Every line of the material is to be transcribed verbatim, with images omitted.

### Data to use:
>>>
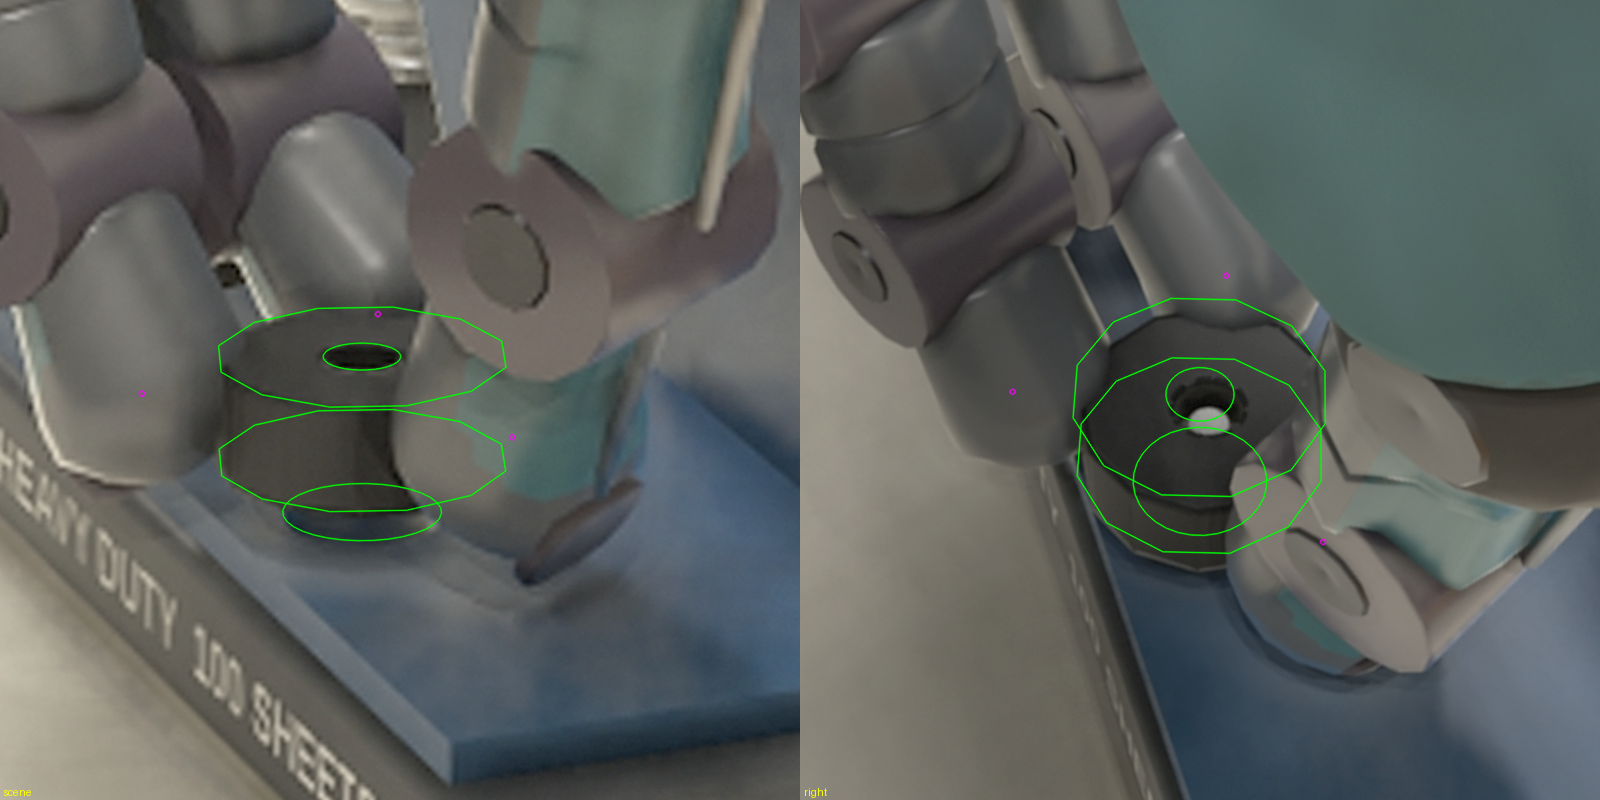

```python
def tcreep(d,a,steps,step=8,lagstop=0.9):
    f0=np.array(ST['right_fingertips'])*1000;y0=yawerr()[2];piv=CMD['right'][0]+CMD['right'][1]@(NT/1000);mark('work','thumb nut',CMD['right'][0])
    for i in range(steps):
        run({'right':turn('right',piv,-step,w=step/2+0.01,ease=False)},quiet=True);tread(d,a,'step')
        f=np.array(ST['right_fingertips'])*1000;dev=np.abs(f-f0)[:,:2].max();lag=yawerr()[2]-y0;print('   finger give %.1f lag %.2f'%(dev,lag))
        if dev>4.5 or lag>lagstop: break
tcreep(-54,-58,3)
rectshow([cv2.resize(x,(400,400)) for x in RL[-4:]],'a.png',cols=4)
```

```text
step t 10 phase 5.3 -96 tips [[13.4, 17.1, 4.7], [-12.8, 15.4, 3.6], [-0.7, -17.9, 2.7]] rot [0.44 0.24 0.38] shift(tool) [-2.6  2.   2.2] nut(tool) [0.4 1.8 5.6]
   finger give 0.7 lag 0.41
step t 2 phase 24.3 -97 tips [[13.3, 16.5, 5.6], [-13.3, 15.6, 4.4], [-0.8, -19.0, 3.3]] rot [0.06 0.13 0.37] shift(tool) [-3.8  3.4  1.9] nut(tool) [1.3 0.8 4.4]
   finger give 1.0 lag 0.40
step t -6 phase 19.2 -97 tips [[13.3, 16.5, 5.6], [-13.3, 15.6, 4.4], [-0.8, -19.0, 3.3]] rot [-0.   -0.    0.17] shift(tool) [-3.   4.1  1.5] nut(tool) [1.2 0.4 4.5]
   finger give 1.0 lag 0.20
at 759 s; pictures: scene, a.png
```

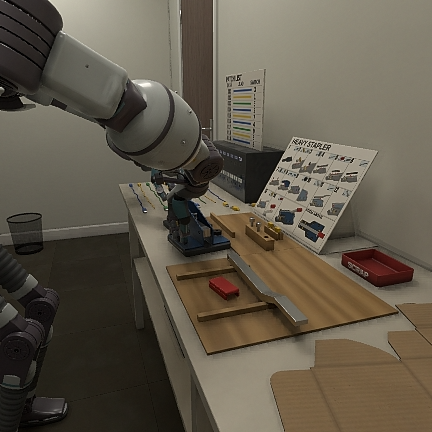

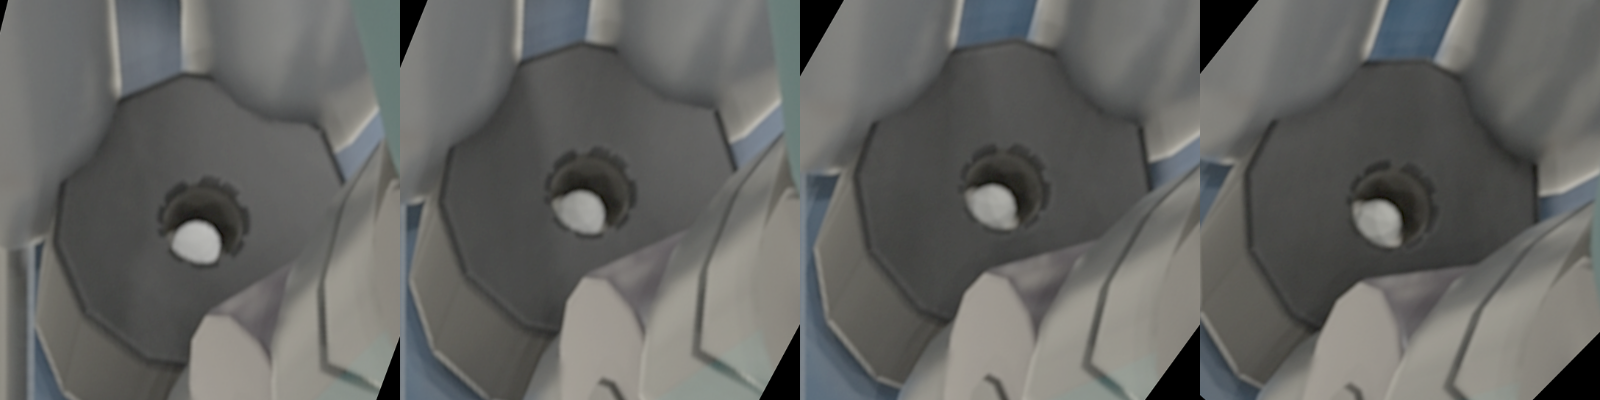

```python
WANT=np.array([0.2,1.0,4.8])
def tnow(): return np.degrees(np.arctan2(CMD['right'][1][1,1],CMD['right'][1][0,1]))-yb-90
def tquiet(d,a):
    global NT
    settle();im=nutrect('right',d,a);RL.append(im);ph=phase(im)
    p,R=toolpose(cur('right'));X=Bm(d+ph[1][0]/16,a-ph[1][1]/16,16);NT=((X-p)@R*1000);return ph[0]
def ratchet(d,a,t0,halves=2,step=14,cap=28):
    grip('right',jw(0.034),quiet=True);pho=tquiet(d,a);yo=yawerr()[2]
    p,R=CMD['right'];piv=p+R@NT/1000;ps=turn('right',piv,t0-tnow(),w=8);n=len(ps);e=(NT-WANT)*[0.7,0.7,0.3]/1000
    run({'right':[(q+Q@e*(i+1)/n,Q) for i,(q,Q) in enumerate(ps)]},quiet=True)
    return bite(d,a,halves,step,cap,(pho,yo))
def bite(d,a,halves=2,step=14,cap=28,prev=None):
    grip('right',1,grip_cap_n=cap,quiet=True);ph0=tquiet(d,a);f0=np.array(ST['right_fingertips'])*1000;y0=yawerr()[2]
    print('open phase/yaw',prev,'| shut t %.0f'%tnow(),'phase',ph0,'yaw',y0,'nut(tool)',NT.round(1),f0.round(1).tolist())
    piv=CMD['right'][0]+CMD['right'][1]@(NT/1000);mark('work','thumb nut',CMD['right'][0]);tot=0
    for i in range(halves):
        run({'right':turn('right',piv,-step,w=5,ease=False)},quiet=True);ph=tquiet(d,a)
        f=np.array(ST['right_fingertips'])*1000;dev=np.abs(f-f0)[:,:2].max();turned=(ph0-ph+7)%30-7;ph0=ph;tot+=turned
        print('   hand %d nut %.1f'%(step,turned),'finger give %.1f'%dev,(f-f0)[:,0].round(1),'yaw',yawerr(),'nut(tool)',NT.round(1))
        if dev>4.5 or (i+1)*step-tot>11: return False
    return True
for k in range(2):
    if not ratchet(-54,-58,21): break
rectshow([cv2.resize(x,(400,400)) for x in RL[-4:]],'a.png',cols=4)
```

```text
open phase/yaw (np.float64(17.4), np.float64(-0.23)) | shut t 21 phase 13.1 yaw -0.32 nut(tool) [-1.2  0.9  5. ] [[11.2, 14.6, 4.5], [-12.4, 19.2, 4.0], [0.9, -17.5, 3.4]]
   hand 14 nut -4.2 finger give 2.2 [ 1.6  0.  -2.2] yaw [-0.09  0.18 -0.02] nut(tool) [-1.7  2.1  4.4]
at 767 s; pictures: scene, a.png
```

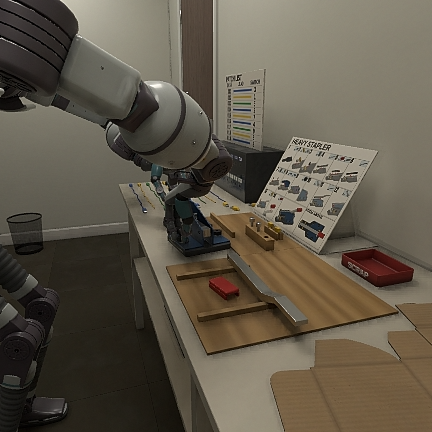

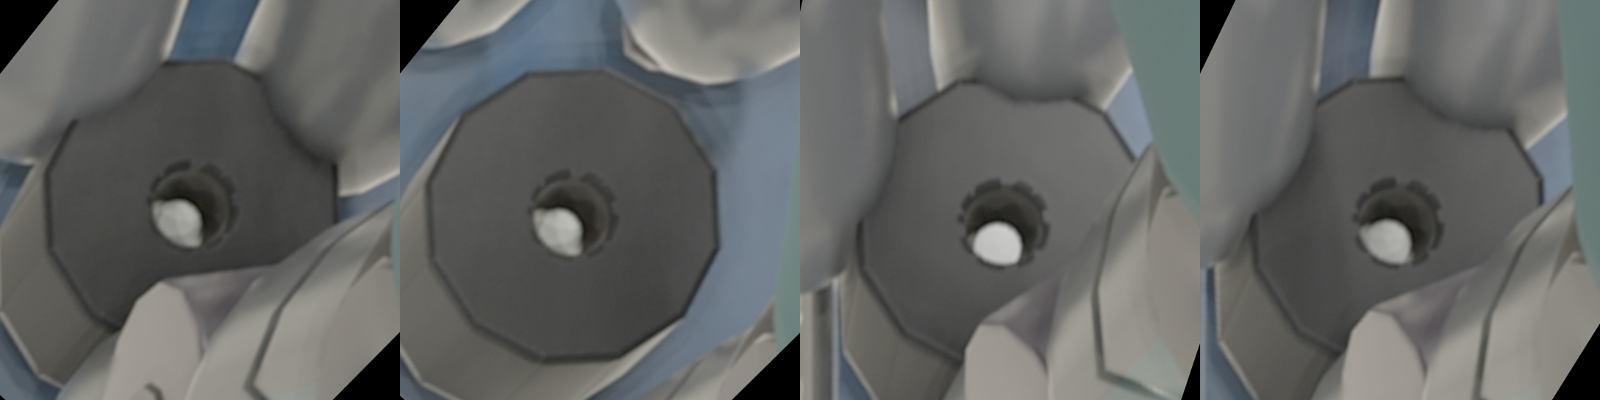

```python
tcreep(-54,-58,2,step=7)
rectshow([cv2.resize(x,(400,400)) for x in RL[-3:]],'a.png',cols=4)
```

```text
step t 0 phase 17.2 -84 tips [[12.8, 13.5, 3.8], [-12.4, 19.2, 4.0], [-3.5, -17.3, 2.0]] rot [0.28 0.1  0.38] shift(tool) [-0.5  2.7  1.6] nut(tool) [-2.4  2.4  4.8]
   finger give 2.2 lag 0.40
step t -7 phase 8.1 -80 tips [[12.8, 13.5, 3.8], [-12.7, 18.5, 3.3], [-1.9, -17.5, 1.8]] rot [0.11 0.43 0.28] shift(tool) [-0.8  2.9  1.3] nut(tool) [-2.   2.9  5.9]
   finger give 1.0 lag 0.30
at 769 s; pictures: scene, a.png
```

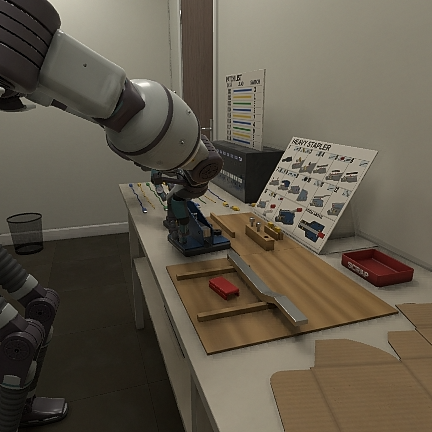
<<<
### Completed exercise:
```python
def tcreep(d,a,steps,step=8,lagstop=0.9):
    f0=np.array(ST['right_fingertips'])*1000;y0=yawerr()[2];piv=CMD['right'][0]+CMD['right'][1]@(NT/1000);mark('work','thumb nut',CMD['right'][0])
    for i in range(steps):
        run({'right':turn('right',piv,-step,w=step/2+0.01,ease=False)},quiet=True);tread(d,a,'step')
        f=np.array(ST['right_fingertips'])*1000;dev=np.abs(f-f0)[:,:2].max();lag=yawerr()[2]-y0;print('   finger give %.1f lag %.2f'%(dev,lag))
        if dev>4.5 or lag>lagstop: break
tcreep(-54,-58,3)
rectshow([cv2.resize(x,(400,400)) for x in RL[-4:]],'a.png',cols=4)
```

```text
step t 10 phase 5.3 -96 tips [[13.4, 17.1, 4.7], [-12.8, 15.4, 3.6], [-0.7, -17.9, 2.7]] rot [0.44 0.24 0.38] shift(tool) [-2.6  2.   2.2] nut(tool) [0.4 1.8 5.6]
   finger give 0.7 lag 0.41
step t 2 phase 24.3 -97 tips [[13.3, 16.5, 5.6], [-13.3, 15.6, 4.4], [-0.8, -19.0, 3.3]] rot [0.06 0.13 0.37] shift(tool) [-3.8  3.4  1.9] nut(tool) [1.3 0.8 4.4]
   finger give 1.0 lag 0.40
step t -6 phase 19.2 -97 tips [[13.3, 16.5, 5.6], [-13.3, 15.6, 4.4], [-0.8, -19.0, 3.3]] rot [-0.   -0.    0.17] shift(tool) [-3.   4.1  1.5] nut(tool) [1.2 0.4 4.5]
   finger give 1.0 lag 0.20
at 759 s; pictures: scene, a.png
```



```python
WANT=np.array([0.2,1.0,4.8])
def tnow(): return np.degrees(np.arctan2(CMD['right'][1][1,1],CMD['right'][1][0,1]))-yb-90
def tquiet(d,a):
    global NT
    settle();im=nutrect('right',d,a);RL.append(im);ph=phase(im)
    p,R=toolpose(cur('right'));X=Bm(d+ph[1][0]/16,a-ph[1][1]/16,16);NT=((X-p)@R*1000);return ph[0]
def ratchet(d,a,t0,halves=2,step=14,cap=28):
    grip('right',jw(0.034),quiet=True);pho=tquiet(d,a);yo=yawerr()[2]
    p,R=CMD['right'];piv=p+R@NT/1000;ps=turn('right',piv,t0-tnow(),w=8);n=len(ps);e=(NT-WANT)*[0.7,0.7,0.3]/1000
    run({'right':[(q+Q@e*(i+1)/n,Q) for i,(q,Q) in enumerate(ps)]},quiet=True)
    return bite(d,a,halves,step,cap,(pho,yo))
def bite(d,a,halves=2,step=14,cap=28,prev=None):
    grip('right',1,grip_cap_n=cap,quiet=True);ph0=tquiet(d,a);f0=np.array(ST['right_fingertips'])*1000;y0=yawerr()[2]
    print('open phase/yaw',prev,'| shut t %.0f'%tnow(),'phase',ph0,'yaw',y0,'nut(tool)',NT.round(1),f0.round(1).tolist())
    piv=CMD['right'][0]+CMD['right'][1]@(NT/1000);mark('work','thumb nut',CMD['right'][0]);tot=0
    for i in range(halves):
        run({'right':turn('right',piv,-step,w=5,ease=False)},quiet=True);ph=tquiet(d,a)
        f=np.array(ST['right_fingertips'])*1000;dev=np.abs(f-f0)[:,:2].max();turned=(ph0-ph+7)%30-7;ph0=ph;tot+=turned
        print('   hand %d nut %.1f'%(step,turned),'finger give %.1f'%dev,(f-f0)[:,0].round(1),'yaw',yawerr(),'nut(tool)',NT.round(1))
        if dev>4.5 or (i+1)*step-tot>11: return False
    return True
for k in range(2):
    if not ratchet(-54,-58,21): break
rectshow([cv2.resize(x,(400,400)) for x in RL[-4:]],'a.png',cols=4)
```

```text
open phase/yaw (np.float64(17.4), np.float64(-0.23)) | shut t 21 phase 13.1 yaw -0.32 nut(tool) [-1.2  0.9  5. ] [[11.2, 14.6, 4.5], [-12.4, 19.2, 4.0], [0.9, -17.5, 3.4]]
   hand 14 nut -4.2 finger give 2.2 [ 1.6  0.  -2.2] yaw [-0.09  0.18 -0.02] nut(tool) [-1.7  2.1  4.4]
at 767 s; pictures: scene, a.png
```



```python
tcreep(-54,-58,2,step=7)
rectshow([cv2.resize(x,(400,400)) for x in RL[-3:]],'a.png',cols=4)
```

```text
step t 0 phase 17.2 -84 tips [[12.8, 13.5, 3.8], [-12.4, 19.2, 4.0], [-3.5, -17.3, 2.0]] rot [0.28 0.1  0.38] shift(tool) [-0.5  2.7  1.6] nut(tool) [-2.4  2.4  4.8]
   finger give 2.2 lag 0.40
step t -7 phase 8.1 -80 tips [[12.8, 13.5, 3.8], [-12.7, 18.5, 3.3], [-1.9, -17.5, 1.8]] rot [0.11 0.43 0.28] shift(tool) [-0.8  2.9  1.3] nut(tool) [-2.   2.9  5.9]
   finger give 1.0 lag 0.30
at 769 s; pictures: scene, a.png
```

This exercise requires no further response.